Vers 15 heures, demi-tour sur la place principale, pour aller déjeuner dans un pub. Le repas est ponctué de nombreux allers et venues de gars bourrés, et au final, plein de skinheads (encore une fois, cela me désole d'ainsi généraliser, mais je vous promets qu'on les reconnaissait) qui partent par la sortie de secours. On ne comprenait rien, mais en sortant du resto, tout est devenu clair (sauf le jour : il fait nuit à 16h). Nos militants de l'EDL étaient venus faire la tournée des bars après leur manif, et se sont faits piégés par les contre-manifestants, qui les attendaient à la sortie du pub, rejoints par la communauté pakistanaise. Dans un élan de courage admirable, les membres de la EDL se sont enfuis par derrière (d'où, les allers et venues vers la porte de secours), sauf quelques-uns un peu plus imbibés qui sortent du pub pour réclamer leur "country back" en agitant leur drapeau (pas l'Union Jack britannique, mais la St Georges' cross anglaise, l'EDL méprisant également Ecossais et Gallois).

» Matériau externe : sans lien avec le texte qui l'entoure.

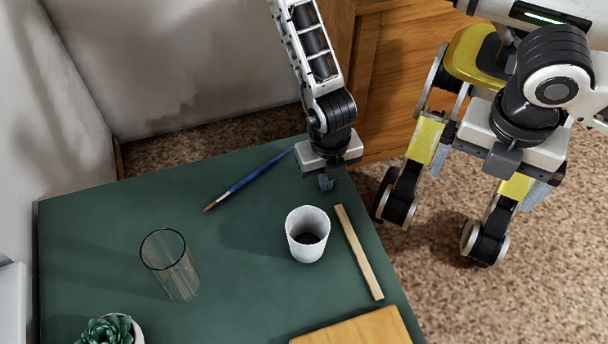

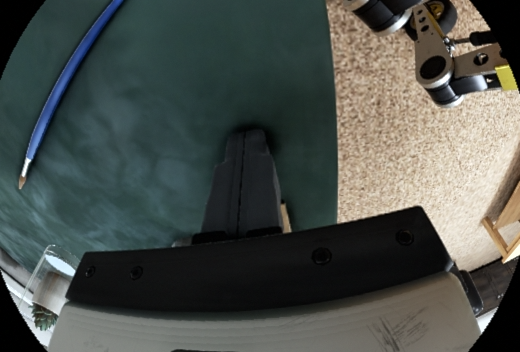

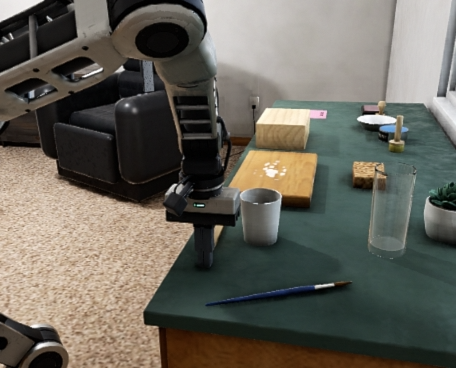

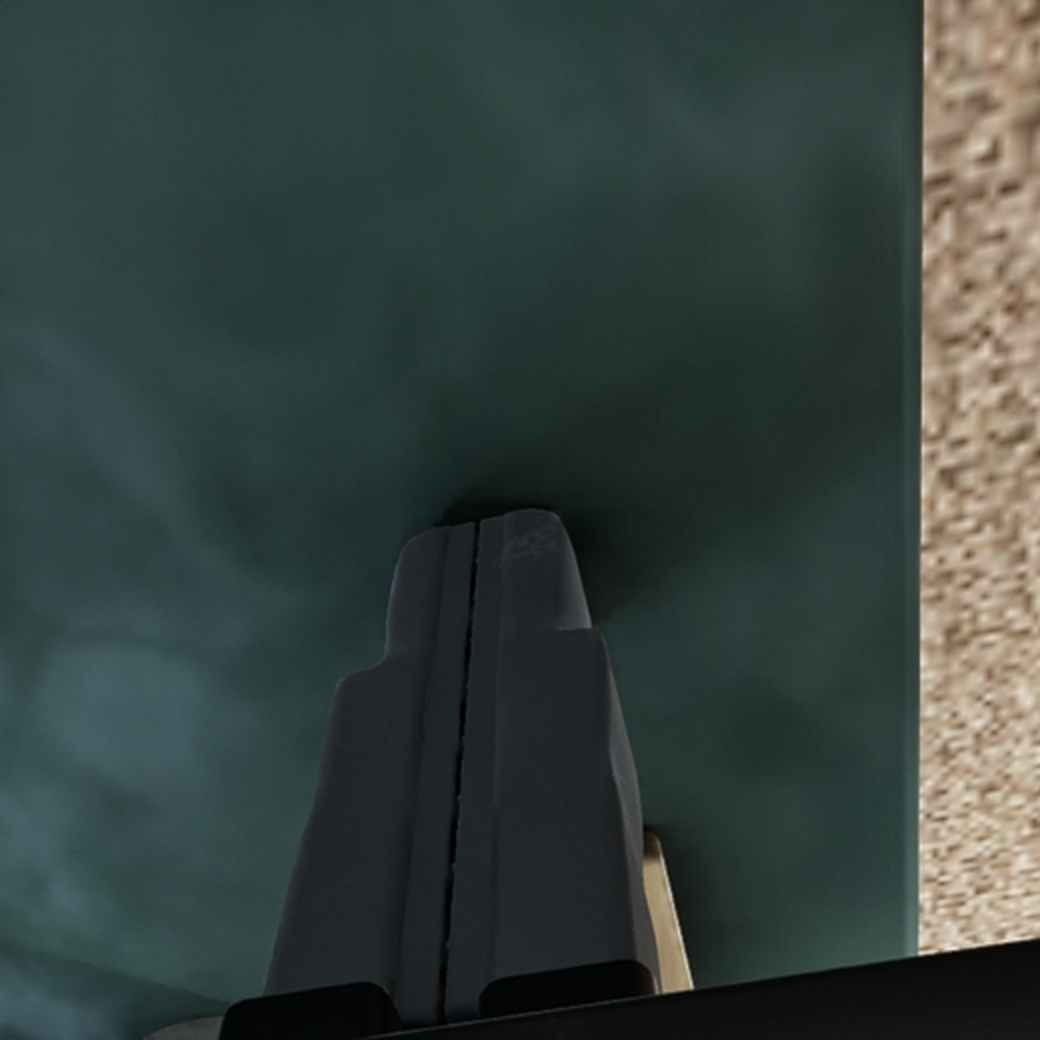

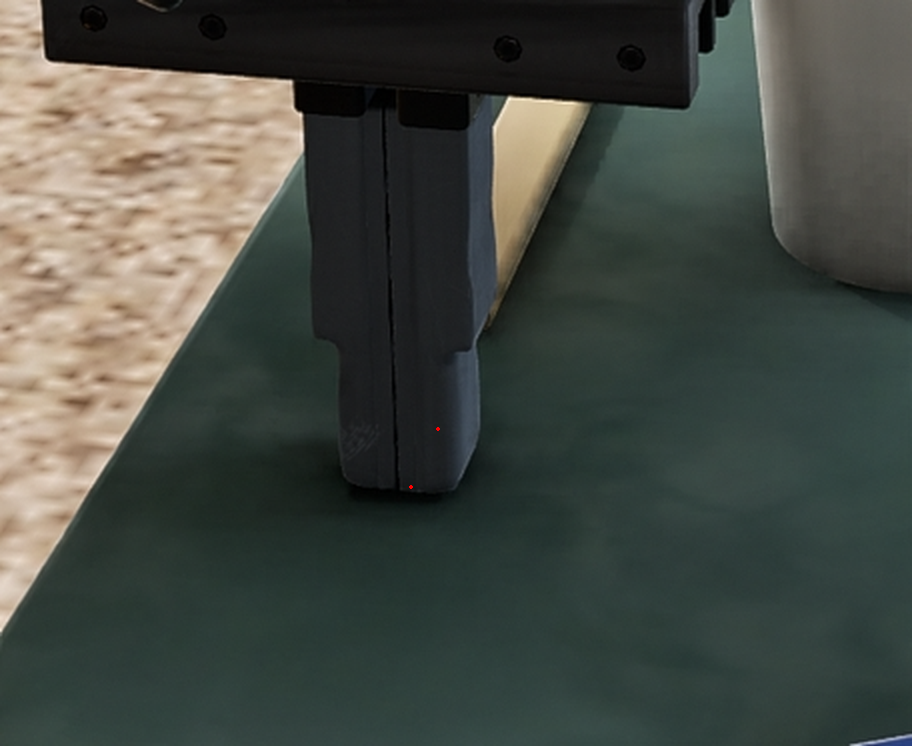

On s'est ainsi retrouvées au milieu des Pakis, encerclées par les flics, et Marion s'est improvisée reporter le temps d'une soirée (la plupart des photos sont d'elle, merci !). Petite précision. J'ai relaté cette journée de façon très manichéenne, les gentils d'un côté et les méchants de l'autre. Evidemment, l'EDL est détestable, horrible, et tout et tout. Mais les personnes avec qui on s'est retrouvées ne sont pas des victimes. Rien à voir avec les contre-manifestants chevelus, stone, peace and love, et militant au socialist party (équivalent du parti communiste français) croisés le matin. Eux n'avaient rien de peaceful.

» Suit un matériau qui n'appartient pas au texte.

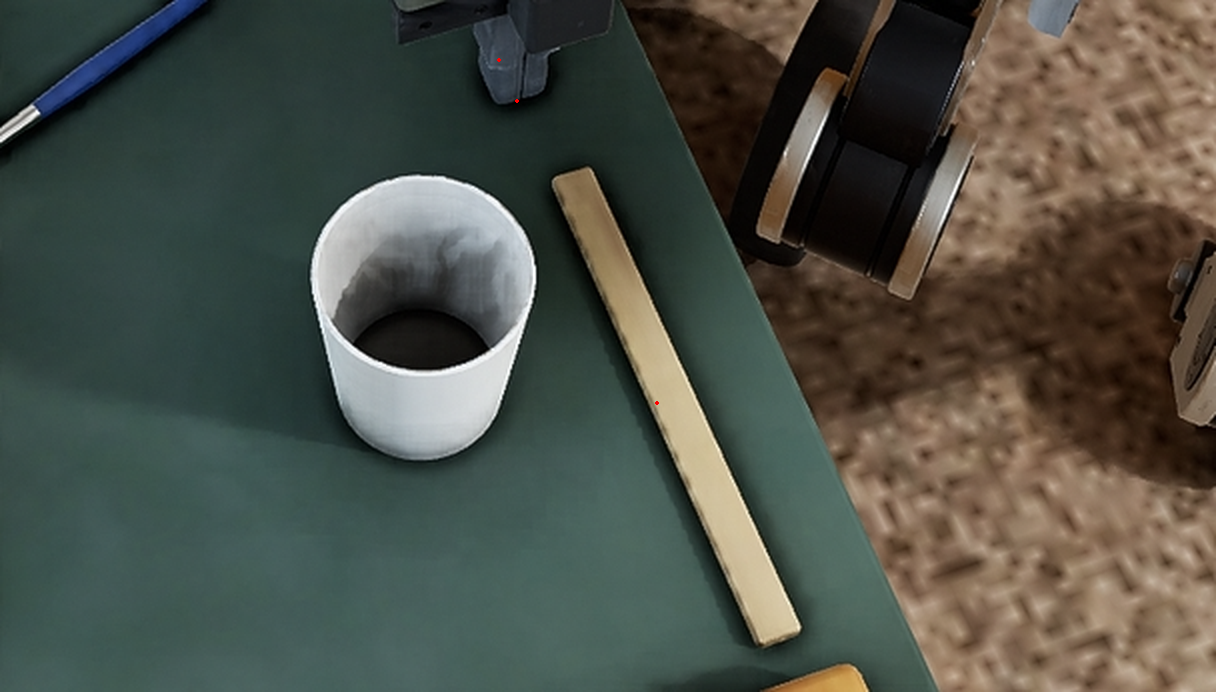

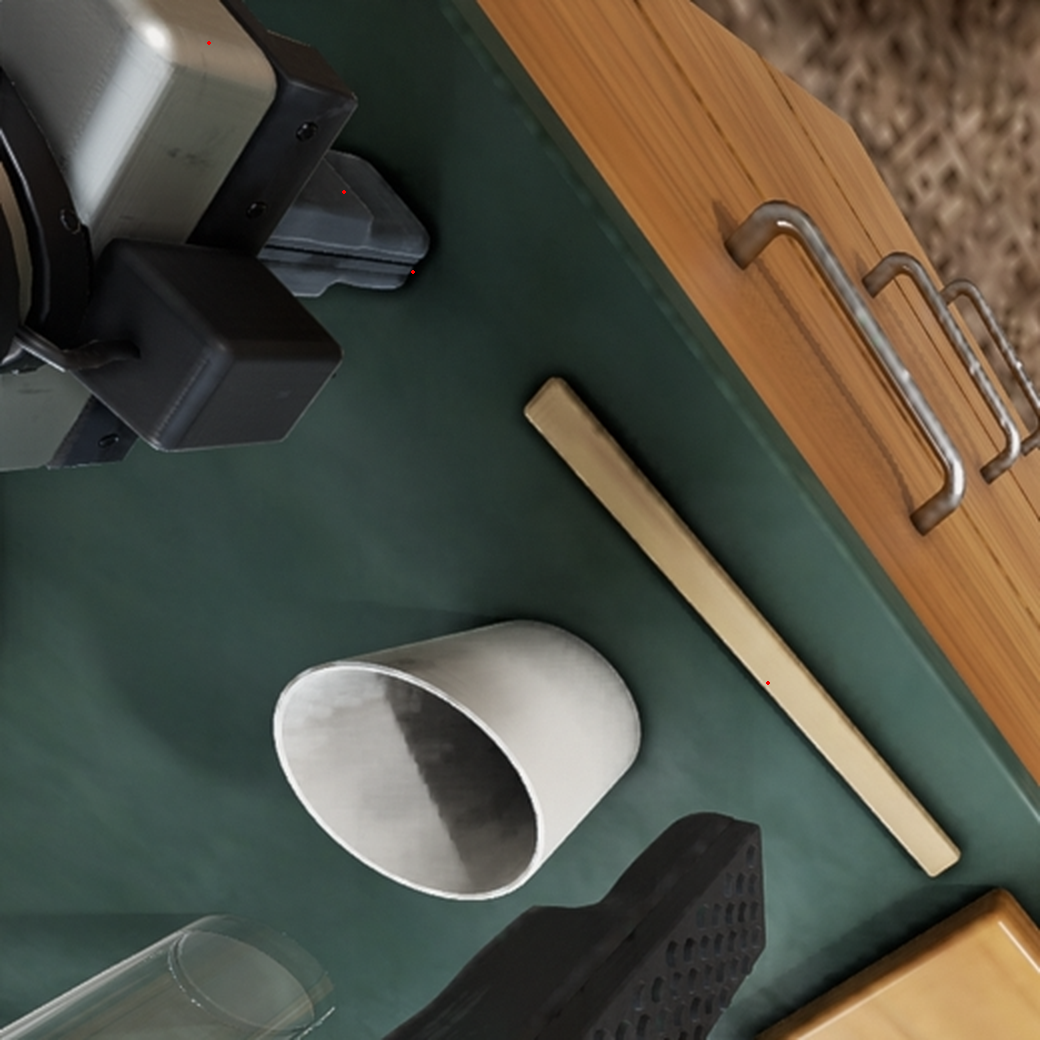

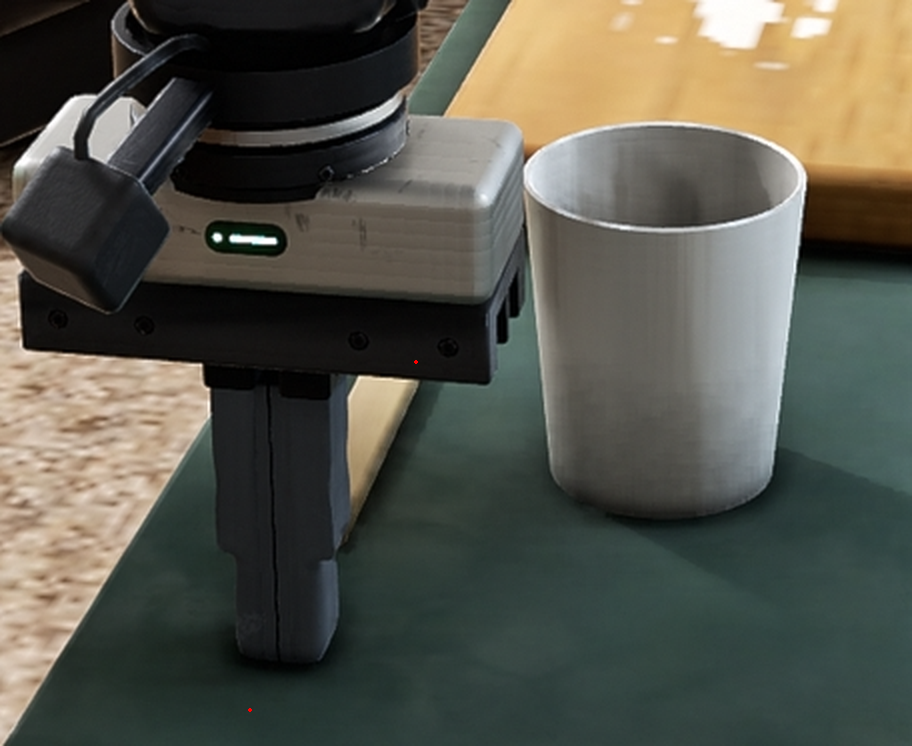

A la sortie du bar, les militants anti-EDL attendent les manifestants.
Au second plan, la patinoire, le marché de Noël et la Council house.

Là, on a rejoint les contre-manifestants : on est face au pub où on a mangé, d'où on vient de sortir.
Devant le pub, les membres de l'EDL, "protégés" des contre-manifestants par les flics.





On est touriste ou on ne l'est pas ! Cette photo, prise par Marion à mon insu, m'a beaucoup amusée : je suis bien en train d'admirer les décos de Noël, entre, à ma gauche, des camions de flics et, à ma droite, un cordon de flics qui empêche des Pakistanais de taper sur des néonazis. Normal.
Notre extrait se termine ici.